I made two other modifications to the pattern. I needed to make the coat easy to wear over sweaters, so I cut the pattern not to a 24W but to a 26W. This gives me a few inches more room in the overall body fit, enough to allow the coat to slide on over a sweater. You may recall that I had to make separate facings to allow for not having enough fabric? Using a size 24W versus a 26W would still have required me to cut separate facings.
I needed a sleeve that would be large enough as well, to go over bulky sweaters. So I redrew the sleeves to the largest size (32W) in the body of the sleeve to give wearing ease. I should have redrawn the armhole to make it bigger; instead, I just eased in the extra fabric of the larger sleeve. The armhole wasn’t that much smaller so it didn’t become a problem. As you can see from the picture, it looks fine.

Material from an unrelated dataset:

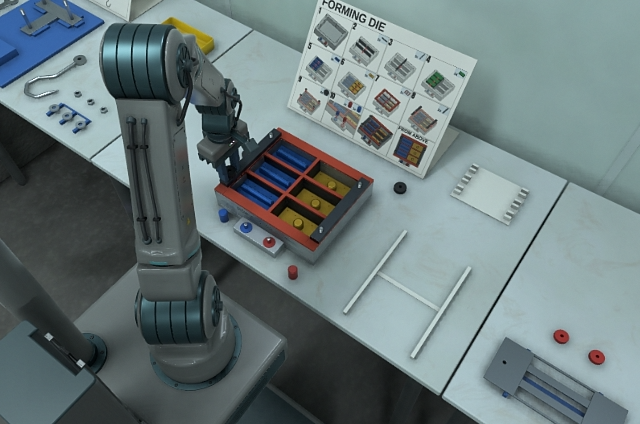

So the pattern cost me 99 cents, and the fashion fabric cost me another 75 cents. The facings came out of the stash and was probably free. I certainly didn’t buy it. Maybe it was given to me, or I picked it up along the side of the road. Every once in a great while, someone’s moving away trash includes yard goods and I always take them home.
The lining was cut from fabric left over from the nightgown project I’ll talk about later. It is a flannel-back satin in a rich purple, and it went beautifully with the ivory fashion fabric. The flannel backing also made the lining warmer. We’ll say the lining cost me about 10 bucks, as I bought it with a fifty percent off coupon at Joann’s. I bought too much nightgown fabric as I (a) misread the pattern and (b) had to work around the fabric being in two separate pieces on the bolt. I would rather buy extra and have some left over than run short and have to go back to the store and hope they have some left.
So I made the lining first, learning the pattern as I went. Let me say now that if you’re going to sew something as slippery and recalcitrant as flannel back satin, get a walking foot. If you don’t have one, then resign yourself to hand basting every single seam. Even with a million pins and the walking foot, the fabric fought me on every seam. I did a lot of ripping and resewing of the lining, partly because of seam creep and partly because I misread how the sleeves were to be set in. The underarm seam and the sleeve seam are offset by two inches. The pattern was not what I would describe as being crystal clear on this point. So I ripped and resewed the sleeves, before finishing the seam margins, thank the Lord. The finished results were worth the trauma.
I finished almost all my interior seams by pinking them, ironing them all flat, and then I sewed them in place. In my experience, seam margins don’t stay flat unless they are sewn in place OR you have your ladies’ maid iron the garment after every washing. Since I don’t have a ladies’ maid, I sew the seams down. This gives me some additional stitch lines showing but what do I care? They don’t show enough to be worth the pain in the ass of having to constantly be ironing the seam margins back in place. The sleeve head seams were trimmed and finished closely with the sort-of-like-a serger stitch my Baby Lock has built in. It enclosed the raw edges and gave me just enough of a seam margin to sew the lining to the fashion fabric at the shoulder/armscye seam.
I did not finish either the bottom hem or the sleeve hems on the lining at this time. I knew I wouldn’t know exactly where to place them until the fashion fabric shell was complete.
Once the lining was done, I hung it up on a hanger and tackled the fashion fabric shell.